There’s an example in the appendix but we didn’t do a lot of qualitative analysis.
Would you expect ensembling 10 10M-parameter RMs to do better than a single 100M-parameter RM?
I haven’t run many ensembling experiments so I don’t have a very confident prediction. However, my guess is that it will do a lot worse if done the naive way (training each RM on a different split/shuffling of data, with max likelihood), simply because ensembling doesn’t seem to work very well. I suspect it may be possible to do something fancy but I haven’t looked too deeply into it.
I thought the KL divergence is only locally a distance. You need to modify it to the JS divergence to get a distance function.

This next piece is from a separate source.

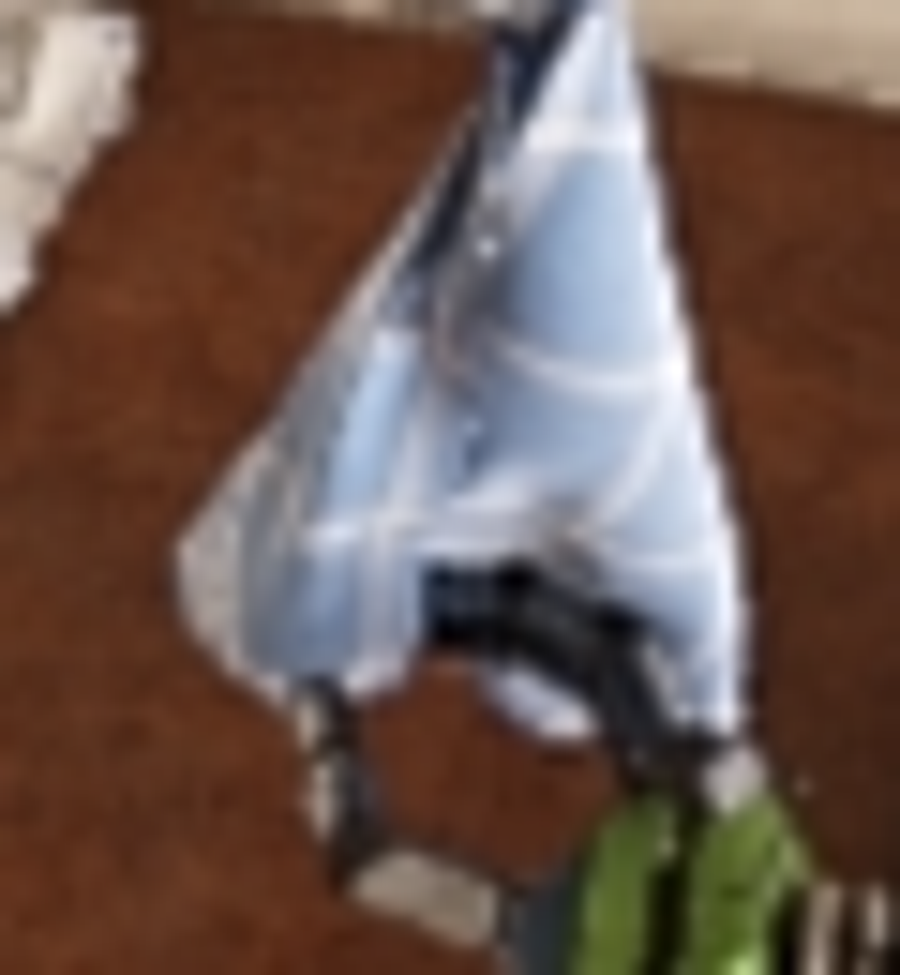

Why did you choose this as a measure vs. model size and episode count? Intuitively, it isn’t a crazy idea, but I’m wondering if there was something idea that made is preferable to other measures.
Unrelatedly, I don’t think your interpretation of various terms in your scaling laws as a measure of goodharting makes sense. It’s like, I don’t see why goodharting effects should be so neatly seperable. I’ll have to think up an example to see if I can explain myself properly.
Either way, this is cool work.
We mostly used KL divergence just because this is what prior works use to measure the amount of optimization done with RL. KL also has the property that it puts a hard constraint on how much the logits can change. There also isn’t any particular need for it to be a distance function.
I think there is at least some subset of Regressional Goodhart (where the proxy is the gold + some noise distribution satisfying the assumptions of appendix A) that can be cleanly separated out, but I agree that the rest is a bit blurry.